Investors are putting their money where their confidence is. One top-performing Chinese hedge fund is buying the dip in Hong Kong-listed Chinese tech stocks, highlighting that valuations remain attractive despite a strong rally earlier this year.
Shenzhen-based Huaan Hexin Private Investment Fund Management Co., which manages nearly 6 billion yuan ($849 million), is increasing its holdings after the Hang Seng Tech Index dropped 14% over two days earlier this week. Yuan Wei, the firm’s founder and fund manager, sees the dip as a buying opportunity. "If you compare their fundamentals, these stocks are still very cheap," Yuan said.
Yuan believes that the market is rebounding from extremely bearish levels to what remains an undervalued state. While the long-term upside partly depends on how effective stimulus measures are in boosting the economy, Yuan points out that internet firms like Tencent Holdings Ltd., Alibaba Group Holding Ltd., and Meituan have seen profitability turn a corner since last year. The improving environment in the tech industry could offset any pressure on earnings from the broader economic slowdown, making these companies "safe havens," Yuan added. He emphasized that their profit growth far exceeds the impact of macroeconomic fluctuations, and should the economy improve, these firms would benefit further.

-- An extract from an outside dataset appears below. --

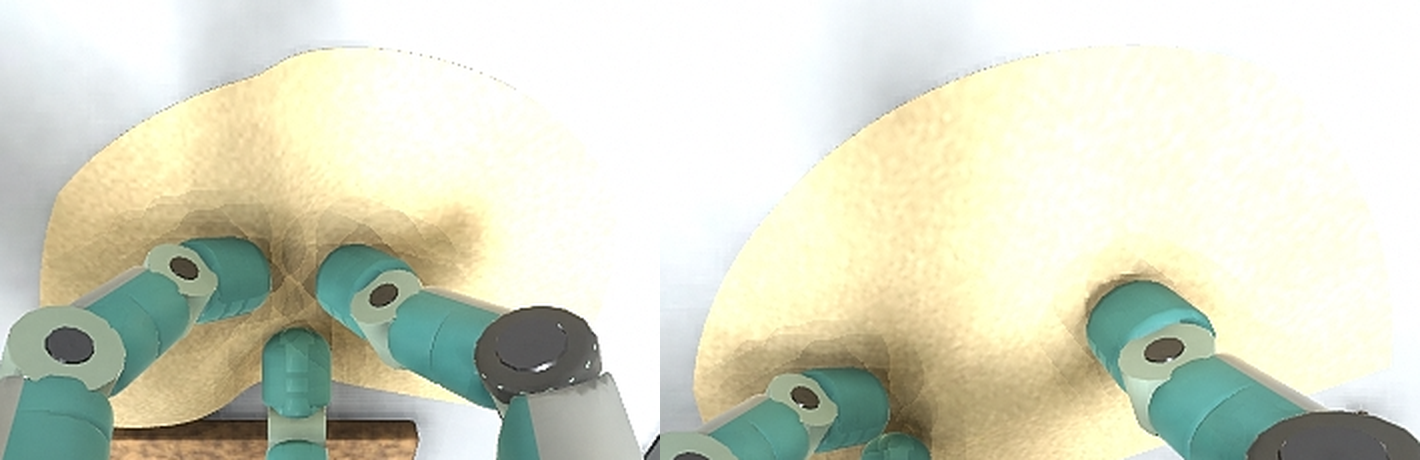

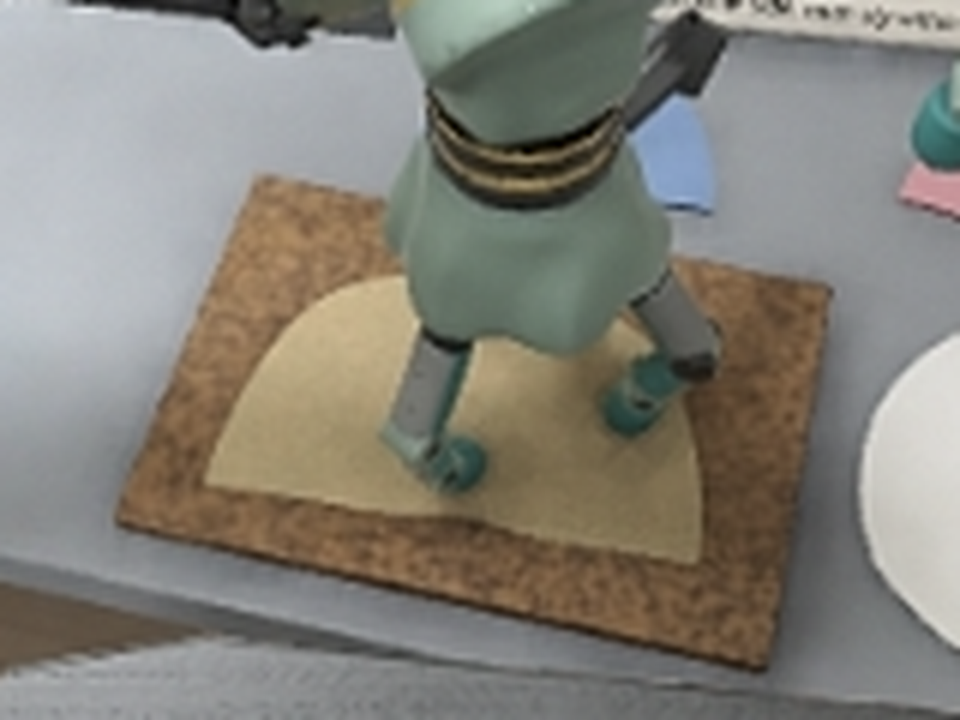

Yuan estimates a 50% chance that the onshore market is entering a bull run rather than just a short-term rebound. However, much of this will depend on the success of efforts to stabilize the property sector. "The bear market may already be over," he said.
As of September 30, Huaan Hexin’s flagship Stable Fund had delivered a 60% return year-to-date, bringing its total gain since inception seven years ago to 825%.